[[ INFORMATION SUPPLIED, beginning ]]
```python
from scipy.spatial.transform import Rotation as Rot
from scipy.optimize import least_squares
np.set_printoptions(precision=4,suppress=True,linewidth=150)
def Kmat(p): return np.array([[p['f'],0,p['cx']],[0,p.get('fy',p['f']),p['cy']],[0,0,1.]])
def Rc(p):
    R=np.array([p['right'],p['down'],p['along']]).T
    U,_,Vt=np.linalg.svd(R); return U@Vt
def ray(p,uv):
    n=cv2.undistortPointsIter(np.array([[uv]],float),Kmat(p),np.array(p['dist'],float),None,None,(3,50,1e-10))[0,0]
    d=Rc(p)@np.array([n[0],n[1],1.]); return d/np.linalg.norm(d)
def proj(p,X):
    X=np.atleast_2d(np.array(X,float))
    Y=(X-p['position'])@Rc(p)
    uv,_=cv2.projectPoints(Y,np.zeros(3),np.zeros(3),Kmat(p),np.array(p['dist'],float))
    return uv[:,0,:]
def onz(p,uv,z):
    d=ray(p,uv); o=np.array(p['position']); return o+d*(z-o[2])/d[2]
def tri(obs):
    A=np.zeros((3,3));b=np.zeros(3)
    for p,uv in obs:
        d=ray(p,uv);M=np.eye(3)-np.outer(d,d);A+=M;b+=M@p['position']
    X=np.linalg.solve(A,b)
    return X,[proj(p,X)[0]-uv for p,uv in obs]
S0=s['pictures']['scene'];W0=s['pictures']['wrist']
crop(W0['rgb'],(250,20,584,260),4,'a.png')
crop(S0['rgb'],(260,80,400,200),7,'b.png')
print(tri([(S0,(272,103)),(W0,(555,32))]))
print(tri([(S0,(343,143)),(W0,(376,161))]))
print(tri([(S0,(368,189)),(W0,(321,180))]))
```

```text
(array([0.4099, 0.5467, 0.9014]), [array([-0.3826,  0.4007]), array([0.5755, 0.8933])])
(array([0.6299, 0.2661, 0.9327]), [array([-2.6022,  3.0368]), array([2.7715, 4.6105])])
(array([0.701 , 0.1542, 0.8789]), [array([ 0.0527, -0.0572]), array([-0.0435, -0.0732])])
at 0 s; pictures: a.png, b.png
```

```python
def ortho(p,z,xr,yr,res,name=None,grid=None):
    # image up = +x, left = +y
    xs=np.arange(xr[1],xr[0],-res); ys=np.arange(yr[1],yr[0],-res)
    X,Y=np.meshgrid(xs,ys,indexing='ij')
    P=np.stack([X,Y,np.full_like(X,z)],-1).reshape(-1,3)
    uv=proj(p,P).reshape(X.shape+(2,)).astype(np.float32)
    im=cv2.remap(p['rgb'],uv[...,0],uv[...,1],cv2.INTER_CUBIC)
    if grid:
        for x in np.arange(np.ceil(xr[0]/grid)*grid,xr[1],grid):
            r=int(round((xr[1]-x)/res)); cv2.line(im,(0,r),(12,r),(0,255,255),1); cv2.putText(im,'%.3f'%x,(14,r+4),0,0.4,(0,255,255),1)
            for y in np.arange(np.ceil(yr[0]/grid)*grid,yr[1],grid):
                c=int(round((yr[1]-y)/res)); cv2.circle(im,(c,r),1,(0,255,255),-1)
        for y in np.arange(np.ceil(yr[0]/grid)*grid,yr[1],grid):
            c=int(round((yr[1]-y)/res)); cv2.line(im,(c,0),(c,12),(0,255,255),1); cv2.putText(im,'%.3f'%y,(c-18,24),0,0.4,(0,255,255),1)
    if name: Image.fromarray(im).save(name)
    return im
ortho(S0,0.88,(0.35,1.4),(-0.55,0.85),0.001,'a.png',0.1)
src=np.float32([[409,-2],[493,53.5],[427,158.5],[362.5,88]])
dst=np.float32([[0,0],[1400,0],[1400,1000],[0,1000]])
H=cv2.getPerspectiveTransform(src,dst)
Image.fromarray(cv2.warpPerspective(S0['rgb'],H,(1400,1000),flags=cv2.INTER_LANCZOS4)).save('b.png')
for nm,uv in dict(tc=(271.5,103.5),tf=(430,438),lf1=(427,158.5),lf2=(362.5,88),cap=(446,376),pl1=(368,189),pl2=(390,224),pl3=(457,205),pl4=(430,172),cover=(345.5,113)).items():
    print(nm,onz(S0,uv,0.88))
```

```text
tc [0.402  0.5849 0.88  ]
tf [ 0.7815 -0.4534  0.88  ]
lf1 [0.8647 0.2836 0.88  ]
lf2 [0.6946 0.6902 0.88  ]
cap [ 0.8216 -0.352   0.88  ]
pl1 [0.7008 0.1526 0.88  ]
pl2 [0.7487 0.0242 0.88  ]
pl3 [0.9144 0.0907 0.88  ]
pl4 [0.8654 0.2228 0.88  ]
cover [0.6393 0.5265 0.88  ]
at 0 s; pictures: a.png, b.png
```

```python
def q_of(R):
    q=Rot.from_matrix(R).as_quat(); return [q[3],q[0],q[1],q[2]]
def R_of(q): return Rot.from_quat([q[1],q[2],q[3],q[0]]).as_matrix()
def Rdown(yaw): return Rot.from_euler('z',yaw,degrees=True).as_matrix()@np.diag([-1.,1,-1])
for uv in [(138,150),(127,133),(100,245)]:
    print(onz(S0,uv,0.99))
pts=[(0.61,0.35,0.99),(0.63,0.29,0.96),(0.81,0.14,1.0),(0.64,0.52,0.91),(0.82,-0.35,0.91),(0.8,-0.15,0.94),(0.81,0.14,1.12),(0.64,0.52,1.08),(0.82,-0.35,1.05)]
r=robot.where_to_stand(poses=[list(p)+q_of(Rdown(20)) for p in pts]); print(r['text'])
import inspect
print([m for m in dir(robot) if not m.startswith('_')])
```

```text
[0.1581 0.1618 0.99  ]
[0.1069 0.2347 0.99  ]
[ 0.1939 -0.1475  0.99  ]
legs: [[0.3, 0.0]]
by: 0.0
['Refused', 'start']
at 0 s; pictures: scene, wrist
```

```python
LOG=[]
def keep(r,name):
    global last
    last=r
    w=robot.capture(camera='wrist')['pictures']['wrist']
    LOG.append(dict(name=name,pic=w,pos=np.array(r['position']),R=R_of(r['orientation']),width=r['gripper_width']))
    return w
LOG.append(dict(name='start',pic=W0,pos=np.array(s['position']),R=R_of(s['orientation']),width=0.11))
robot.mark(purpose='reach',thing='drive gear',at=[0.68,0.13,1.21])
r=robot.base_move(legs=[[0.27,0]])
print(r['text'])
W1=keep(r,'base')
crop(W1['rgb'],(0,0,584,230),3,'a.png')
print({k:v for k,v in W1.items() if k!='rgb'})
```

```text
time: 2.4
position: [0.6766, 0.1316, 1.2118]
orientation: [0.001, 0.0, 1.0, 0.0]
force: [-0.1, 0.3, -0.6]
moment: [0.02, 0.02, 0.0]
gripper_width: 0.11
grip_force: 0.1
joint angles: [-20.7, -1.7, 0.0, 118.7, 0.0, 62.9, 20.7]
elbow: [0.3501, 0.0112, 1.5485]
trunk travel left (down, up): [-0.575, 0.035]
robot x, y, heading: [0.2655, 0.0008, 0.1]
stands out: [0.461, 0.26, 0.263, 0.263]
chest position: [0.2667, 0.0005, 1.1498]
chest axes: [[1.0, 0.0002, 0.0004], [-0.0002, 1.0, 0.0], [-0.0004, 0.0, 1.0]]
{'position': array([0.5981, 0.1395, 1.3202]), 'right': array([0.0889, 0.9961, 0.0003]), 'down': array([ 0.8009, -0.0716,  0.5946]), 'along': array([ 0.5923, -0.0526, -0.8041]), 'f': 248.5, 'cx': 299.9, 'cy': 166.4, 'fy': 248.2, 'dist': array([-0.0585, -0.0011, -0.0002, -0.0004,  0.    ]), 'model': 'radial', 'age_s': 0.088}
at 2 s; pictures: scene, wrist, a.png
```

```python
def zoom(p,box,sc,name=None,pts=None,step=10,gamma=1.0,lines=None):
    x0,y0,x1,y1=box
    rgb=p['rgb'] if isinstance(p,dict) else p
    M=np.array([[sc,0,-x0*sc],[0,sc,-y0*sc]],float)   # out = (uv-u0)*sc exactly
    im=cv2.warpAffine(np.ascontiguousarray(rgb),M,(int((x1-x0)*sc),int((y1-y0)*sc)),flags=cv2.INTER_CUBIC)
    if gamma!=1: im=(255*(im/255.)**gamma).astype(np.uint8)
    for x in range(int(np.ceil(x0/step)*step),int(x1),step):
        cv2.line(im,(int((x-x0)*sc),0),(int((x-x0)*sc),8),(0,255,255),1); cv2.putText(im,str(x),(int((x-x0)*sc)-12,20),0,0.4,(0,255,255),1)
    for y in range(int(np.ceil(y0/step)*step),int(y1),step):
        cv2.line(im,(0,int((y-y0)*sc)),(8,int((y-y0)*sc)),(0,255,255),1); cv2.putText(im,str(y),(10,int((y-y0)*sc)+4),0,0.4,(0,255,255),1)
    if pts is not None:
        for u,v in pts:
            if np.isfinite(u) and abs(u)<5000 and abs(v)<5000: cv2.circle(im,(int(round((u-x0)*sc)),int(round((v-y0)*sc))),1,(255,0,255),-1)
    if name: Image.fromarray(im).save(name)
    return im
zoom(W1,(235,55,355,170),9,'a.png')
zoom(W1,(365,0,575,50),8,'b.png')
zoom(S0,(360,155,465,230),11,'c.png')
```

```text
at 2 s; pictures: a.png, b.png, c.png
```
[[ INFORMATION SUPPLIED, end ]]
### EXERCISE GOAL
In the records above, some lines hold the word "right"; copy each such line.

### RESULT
    R=np.array([p['right'],p['down'],p['along']]).T
{'position': array([0.5981, 0.1395, 1.3202]), 'right': array([0.0889, 0.9961, 0.0003]), 'down': array([ 0.8009, -0.0716,  0.5946]), 'along': array([ 0.5923, -0.0526, -0.8041]), 'f': 248.5, 'cx': 299.9, 'cy': 166.4, 'fy': 248.2, 'dist': array([-0.0585, -0.0011, -0.0002, -0.0004,  0.    ]), 'model': 'radial', 'age_s': 0.088}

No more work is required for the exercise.